Existo. Ou não

Sou loira dos olhos negros. Inventada. Sou a personagem em mim que esteve atenta o tempo todo, a que guardou, quebrou, misturou e pintou essas histórias. Sem ela, eu simplesmente não aprendo. Não conseguiria. Eu posso ser outras pessoas, uma grande alegria na vida duns, uma grande tristeza na vida doutros, mas, se escrevo, sou Cassandra. Se não sou, digo a ela: Cassandra, que saco! E a gente sai por aí. Discutindo e tomando uns goles. E a gente se mistura. A gente se conforta. Em Uberlândia, minha Macondo, minha London, minha Paris. O Alfredo? É meu incidente, reincidente.

quarta-feira, 30 de março de 2011

A borboleta que nunca eclodiu

Acho que a Clarice Lispector também viu desabar uns pedaços de si com a chegada das chuvas, das enchentes. Então disse "até cortar os próprios defeitos pode ser perigoso. Nunca se sabe qual é o defeito que sustenta nosso edifício inteiro."

Não sabem, por exemplo, que eu mesma nunca me perdôo e só consigo perdoar os outros depois que os deixo ir. As mesmas notas que me massacram fazem as vezes de antídodos e me purificam. No começo, eu costumava me perguntar se viam a inconsistência contida em qualquer coisa, que nunca estiveram ali se um dia vão deixar de estar, que o tempo é uma mentira mal contada e que a felicidade é como um bicho fugidio, um gato selvagem que se aproxima, se deixa acariciar e depois engole a mão que lhe amacia.
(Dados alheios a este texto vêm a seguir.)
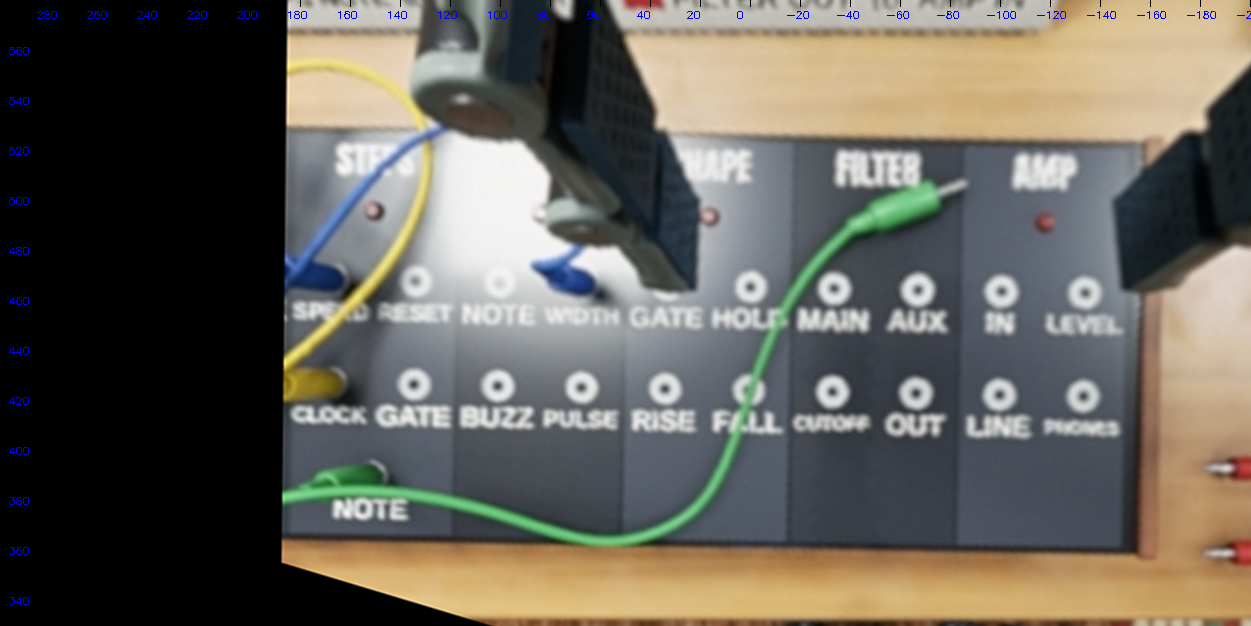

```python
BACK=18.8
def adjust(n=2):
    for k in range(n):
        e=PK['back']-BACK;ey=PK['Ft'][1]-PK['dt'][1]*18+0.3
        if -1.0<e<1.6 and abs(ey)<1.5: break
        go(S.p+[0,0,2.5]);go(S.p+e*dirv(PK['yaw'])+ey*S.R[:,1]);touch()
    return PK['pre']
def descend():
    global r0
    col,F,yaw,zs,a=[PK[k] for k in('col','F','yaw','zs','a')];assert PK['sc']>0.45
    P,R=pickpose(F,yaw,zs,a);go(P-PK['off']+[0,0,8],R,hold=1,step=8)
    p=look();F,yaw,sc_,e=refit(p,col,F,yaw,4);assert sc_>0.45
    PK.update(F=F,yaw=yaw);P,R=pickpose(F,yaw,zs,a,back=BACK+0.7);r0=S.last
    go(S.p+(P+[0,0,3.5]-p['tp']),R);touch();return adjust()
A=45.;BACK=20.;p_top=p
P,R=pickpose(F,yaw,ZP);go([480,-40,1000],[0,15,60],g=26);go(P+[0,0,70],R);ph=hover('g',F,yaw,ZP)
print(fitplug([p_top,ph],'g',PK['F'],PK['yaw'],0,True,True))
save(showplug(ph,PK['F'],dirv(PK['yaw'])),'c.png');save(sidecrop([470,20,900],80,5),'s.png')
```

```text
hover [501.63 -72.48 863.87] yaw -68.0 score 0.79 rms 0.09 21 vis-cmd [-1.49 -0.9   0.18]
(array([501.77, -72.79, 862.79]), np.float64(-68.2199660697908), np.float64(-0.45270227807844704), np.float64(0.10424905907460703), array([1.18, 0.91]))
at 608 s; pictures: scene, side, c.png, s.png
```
Mas, até que eu chegasse a brincar com tigres, rir das bobagens do tempo e enxergar o que, das coisas, nunca deixa de estar... bom, é só dizer que já fui muito triste e não tenho, para contar, nenhuma grande catástrofe. Não é de hoje que vivo trancada em quartos, como a borboleta que nunca eclodiu.
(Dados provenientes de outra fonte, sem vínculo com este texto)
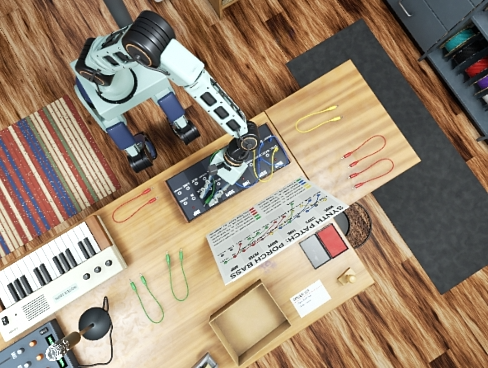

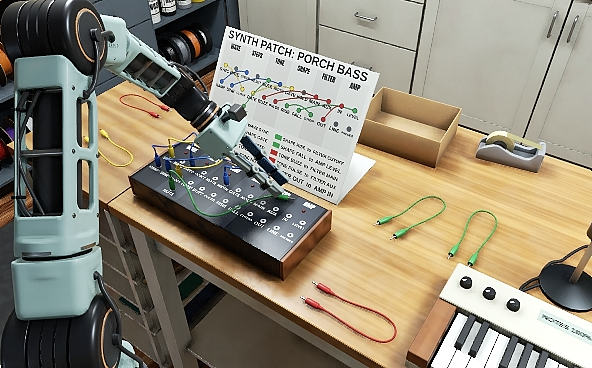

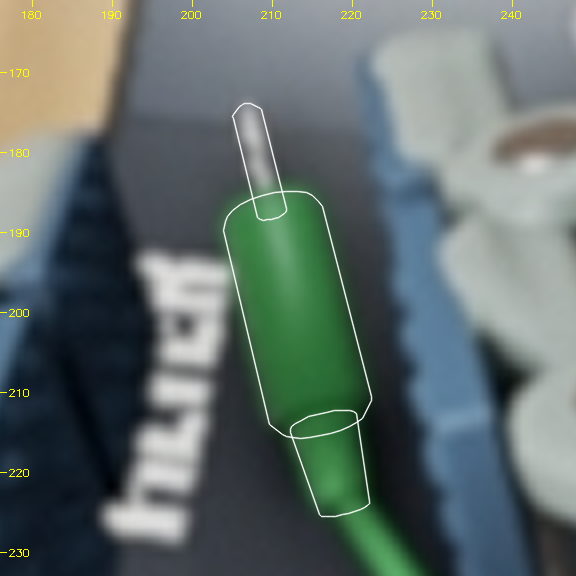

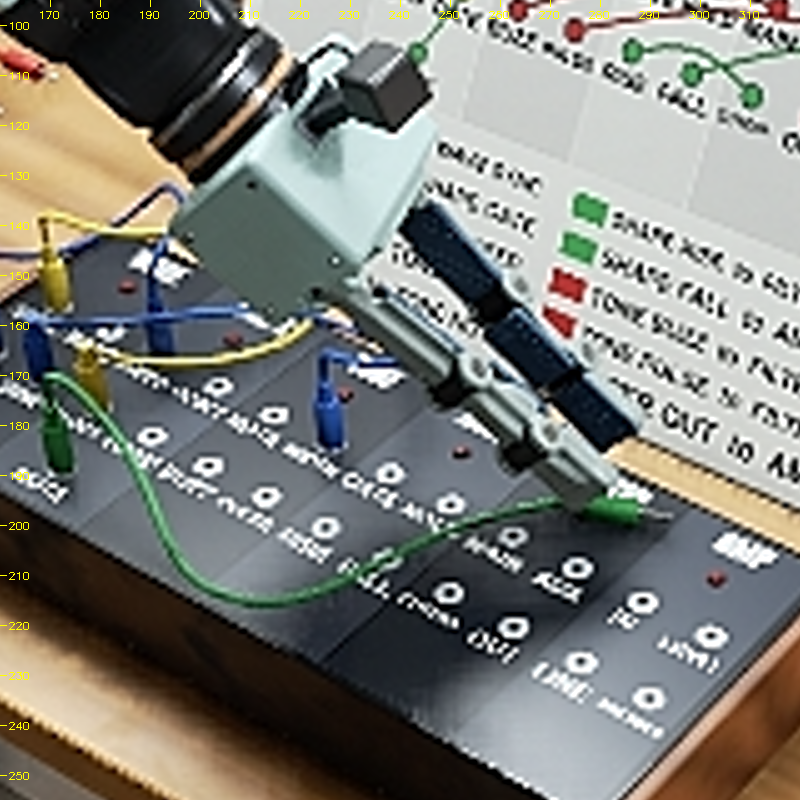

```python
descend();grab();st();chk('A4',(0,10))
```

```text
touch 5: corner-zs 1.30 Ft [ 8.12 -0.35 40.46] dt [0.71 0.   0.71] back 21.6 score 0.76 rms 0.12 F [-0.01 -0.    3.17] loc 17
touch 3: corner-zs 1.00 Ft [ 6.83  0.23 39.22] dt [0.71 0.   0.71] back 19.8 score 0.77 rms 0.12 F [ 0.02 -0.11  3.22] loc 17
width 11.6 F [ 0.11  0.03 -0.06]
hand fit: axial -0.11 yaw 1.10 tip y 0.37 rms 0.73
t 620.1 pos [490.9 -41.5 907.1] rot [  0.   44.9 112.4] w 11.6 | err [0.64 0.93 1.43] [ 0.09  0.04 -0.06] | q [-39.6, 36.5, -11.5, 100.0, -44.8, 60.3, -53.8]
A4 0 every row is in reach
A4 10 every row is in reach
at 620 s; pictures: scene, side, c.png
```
Só se impressionam com a minha frieza os que conheceram meus arroubos de afeto, mas se impressionam porque não contam o tempo como eu conto. Eu não gosto de perdê-lo com bobagens, gosto de ganhá-lo com felicidade, de recheá-lo com as coisas que ficam. Umas vezes que só precisei de um abraço, coisa que nem custa dinheiro, ouvi as coisas mais estúpidas e porque chorei os olhos fora, me chamaram de lunática. Depois, quando mal lhes lembro o nome, me chamam de friática, mas quanto tempo acham que eu poderia suportar chorar às bicas? Sabe-se lá o que isso custa a um corpo humano? Não sabem que cada adeus irreversível me manteve viva mais um tempo e que, de outra forma, eu não saberia perdoar.
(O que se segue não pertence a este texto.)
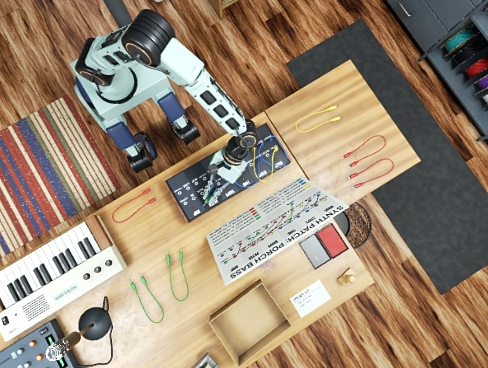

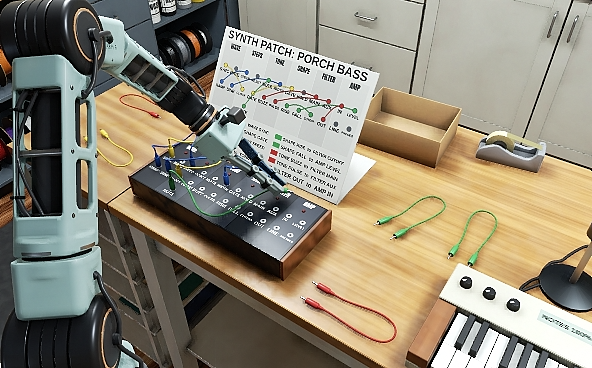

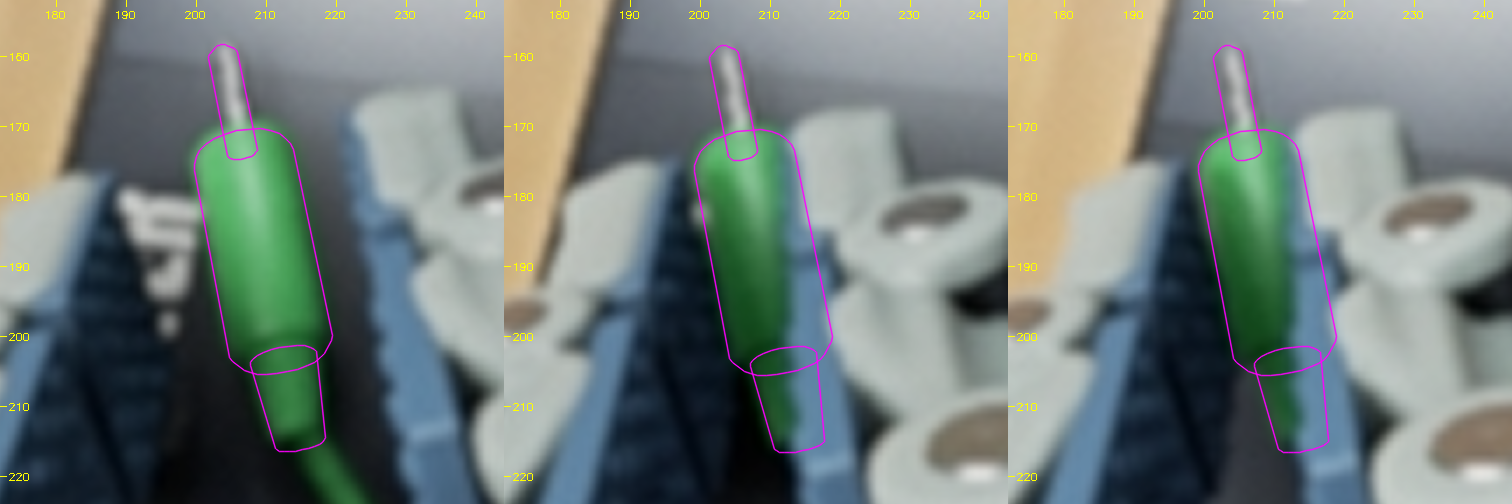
Por final, por esse lado, é ótimo ser muito orgulhosa e distante e, por isso mesmo, ter pactuado ir até o final da vida, mesmo sem achar que tenho qualquer das coisas que se exige para tanto. A começar por isso que acaba de ser dito, de não ter confiança sequer de que eu possa ir muito longe. Só posso então me orgulhar de ter chegado aos trinta. Até mesmo a vida parece ter se impressionado porque resolveu me presentear com o mais bonito dos amores. Agradeço de bom grado, mas ainda estamos aqui vida, você, eu, nosso pacto.

Também por ter sempre ficado na companhia dessas coisas que não se entende, vê-las me inundar de agonias chorosas, vê-las levar um tanto bom de meu tempo e inchar meus olhos, talvez por isso eu tenha aprendido que há o que se aprenda mas não se ensine nunca. Eu por exemplo sei que de nada se sente tanta falta quanto da felicidade, nada é mais triste do que vê-la partir para dar lugar a dias cinzas. O que não consigo ensinar é que não é tão difícil assim fazê-la ficar. Umas vezes, só é preciso um abraço.